The map and length functions can be defined as follows:
map :: (a -> b) -> [a] -> [b] map _ [] = [] map f (x:xs) = fx : map f xs length :: [a] -> Int length [] = 0 length (_:xs) = 1 + length xs
Now let's find out why your second example works the way it does. This happens as follows:
length (map (`div` 0) (1:2:3:4:[])) = length (1 `div` 0 : map (`div` 0) (2:3:4:[])) -- second map equation = 1 + (length (map (`div` 0) (2:3:4:[]))) -- second length equation = 1 + (length (2 `div` 0 : map (`div` 0) (3:4:[]))) -- second map equation . . . = 1 + (1 + (1 + (1 + length (map (`div` 0) []))))) -- second length equation = 1 + (1 + (1 + (1 + length [])))) -- first map equation = 1 + (1 + (1 + (1 + 0)))) -- first length equation = 4 -- arithmetic
What is the trick here?
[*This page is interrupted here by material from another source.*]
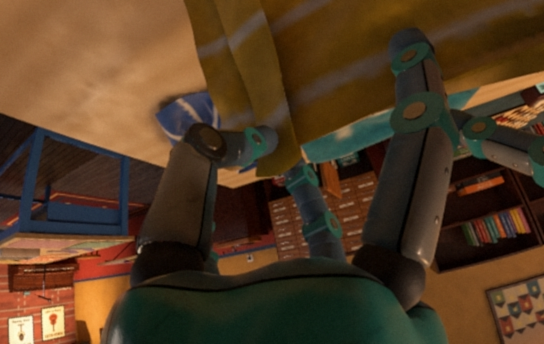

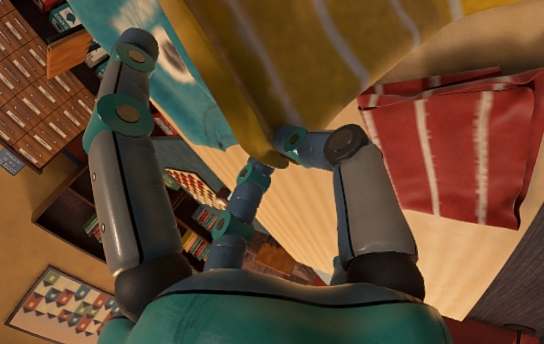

In Haskell, the process of evaluating an expression is called forced. Forcing an expression does the minimal work necessary to define an external result data constructor. As part of this, subexpressions will be forced only as necessary to achieve the goal.
So, in this example, the outermost expression that we force is the use of the length function. The definition of length has two cases: one that uses the list constructor [] , and the other that uses the constructor (:) , so to apply length we need to figure out which of these two cases applies to the argument. Since the argument has no constructor in its most extreme position, we are forced to figure it out. What happens in the step between the first and second lines of output above; we force the map subexpression by looking at its arguments and choosing the second map equation.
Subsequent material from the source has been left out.